Authors

Abstract

In order to reduce the drift loss of small droplets sprayed at low altitudes and low volume, a two-channel two-phase electric centrifugal nozzle was designed. The three-dimensional full-size numerical simulation of the flow field in the nozzle was carried out using Fluent software, and the radial distribution characteristics and axial variation of the flow field were studied. The relationships between the motor voltage and the atomizing disc's speed, between the nozzle's inlet pressure and its flow rate were determined. The variations of the droplet size and the droplet spectrum width with the atomizing disc and flow rate were revealed. The results showed that the rotation speed and flow rate were the important factors affecting the droplet's middle diameter and spectrum width.
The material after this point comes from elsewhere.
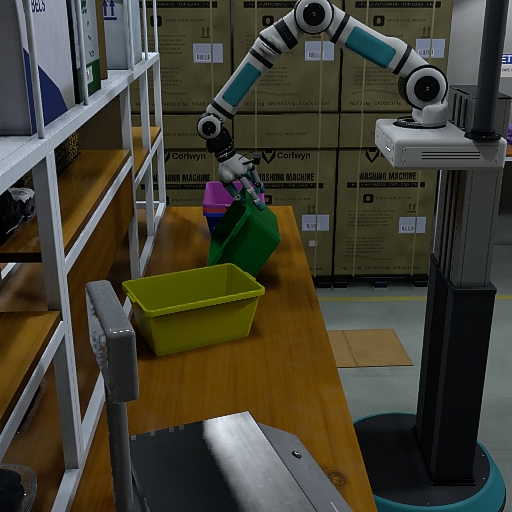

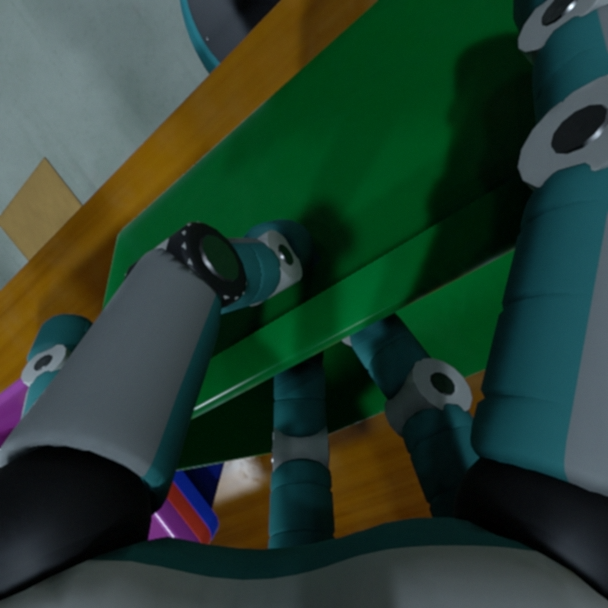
When the rotation speed of atomizing disc was 4000 r/min, the droplet spectrum width exhibited the narrowest, and the middle diameter of the droplet volume was 231.9 μm. The droplet coverage density was higher, meeting the requirements of low-volume aviation spraying control. This study provides a theoretical basis for optimizing nozzle configuration and developing variable spray devices.

Abstract in Chinese

为了减少低空低量喷洒中小雾滴的飘移损失，本文设计了一种双流道两相电动离心喷嘴。通过 Fluent 软件对喷嘴内流场进行三维全尺寸数值模拟，研究了喷嘴稳定喷雾时内流场径向分布特性及轴向变化规律。通过试验明确了电机电压与雾化盘转速、喷嘴入水口压力与其流量间的关系，揭示了雾滴粒径和雾滴谱宽度随喷嘴流量、雾化盘转速的变化规律。结果表明，该电动离心喷嘴可有效改善雾化盘底部液膜分布及喷雾均匀性，提高药液雾化效果。转速和流量是影响雾滴体积中径和雾滴谱宽度的重要因素。当雾化盘转速为4000r/min时，雾滴谱宽度最窄，此时雾滴体积中径为231.9μm，雾滴覆盖密度较高，可满足航空低量喷洒的防治要求。该研究为优化喷嘴构型，研发变量喷雾装置提供了理论基础。